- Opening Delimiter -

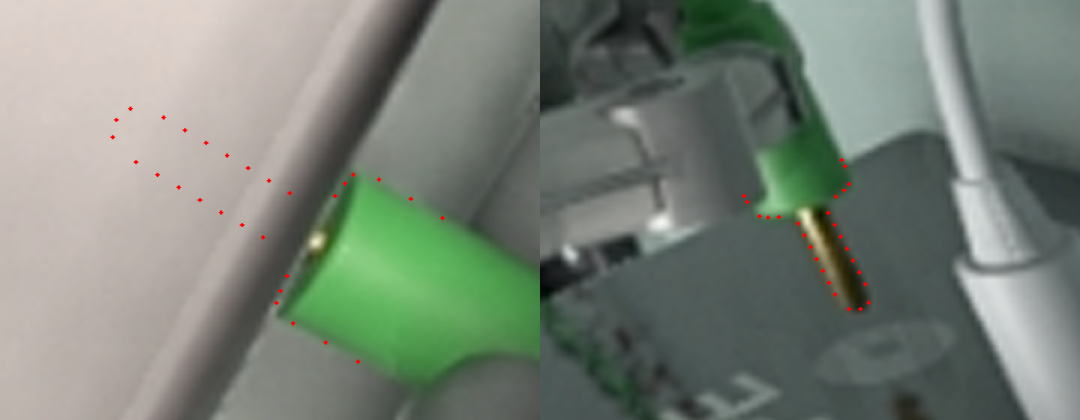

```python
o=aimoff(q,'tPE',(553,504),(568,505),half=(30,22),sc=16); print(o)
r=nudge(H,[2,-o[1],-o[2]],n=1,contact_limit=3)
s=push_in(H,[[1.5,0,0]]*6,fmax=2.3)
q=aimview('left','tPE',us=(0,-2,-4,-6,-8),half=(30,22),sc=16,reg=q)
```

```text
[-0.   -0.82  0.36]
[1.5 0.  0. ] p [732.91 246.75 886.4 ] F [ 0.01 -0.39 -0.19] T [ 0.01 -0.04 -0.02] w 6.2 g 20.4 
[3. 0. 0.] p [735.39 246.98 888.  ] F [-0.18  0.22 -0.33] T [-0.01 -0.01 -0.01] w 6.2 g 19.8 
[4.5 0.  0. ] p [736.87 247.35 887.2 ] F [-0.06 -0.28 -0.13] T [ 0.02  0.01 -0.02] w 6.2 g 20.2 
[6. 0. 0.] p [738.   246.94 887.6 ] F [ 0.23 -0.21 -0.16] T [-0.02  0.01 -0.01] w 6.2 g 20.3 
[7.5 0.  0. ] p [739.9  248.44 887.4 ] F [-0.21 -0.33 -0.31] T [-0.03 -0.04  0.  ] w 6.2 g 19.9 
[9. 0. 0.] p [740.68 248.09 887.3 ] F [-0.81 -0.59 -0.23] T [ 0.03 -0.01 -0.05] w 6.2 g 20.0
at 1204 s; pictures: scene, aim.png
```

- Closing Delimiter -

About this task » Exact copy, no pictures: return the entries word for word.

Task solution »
```python
o=aimoff(q,'tPE',(553,504),(568,505),half=(30,22),sc=16); print(o)
r=nudge(H,[2,-o[1],-o[2]],n=1,contact_limit=3)
s=push_in(H,[[1.5,0,0]]*6,fmax=2.3)
q=aimview('left','tPE',us=(0,-2,-4,-6,-8),half=(30,22),sc=16,reg=q)
```

```text
[-0.   -0.82  0.36]
[1.5 0.  0. ] p [732.91 246.75 886.4 ] F [ 0.01 -0.39 -0.19] T [ 0.01 -0.04 -0.02] w 6.2 g 20.4 
[3. 0. 0.] p [735.39 246.98 888.  ] F [-0.18  0.22 -0.33] T [-0.01 -0.01 -0.01] w 6.2 g 19.8 
[4.5 0.  0. ] p [736.87 247.35 887.2 ] F [-0.06 -0.28 -0.13] T [ 0.02  0.01 -0.02] w 6.2 g 20.2 
[6. 0. 0.] p [738.   246.94 887.6 ] F [ 0.23 -0.21 -0.16] T [-0.02  0.01 -0.01] w 6.2 g 20.3 
[7.5 0.  0. ] p [739.9  248.44 887.4 ] F [-0.21 -0.33 -0.31] T [-0.03 -0.04  0.  ] w 6.2 g 19.9 
[9. 0. 0.] p [740.68 248.09 887.3 ] F [-0.81 -0.59 -0.23] T [ 0.03 -0.01 -0.05] w 6.2 g 20.0
at 1204 s; pictures: scene, aim.png
```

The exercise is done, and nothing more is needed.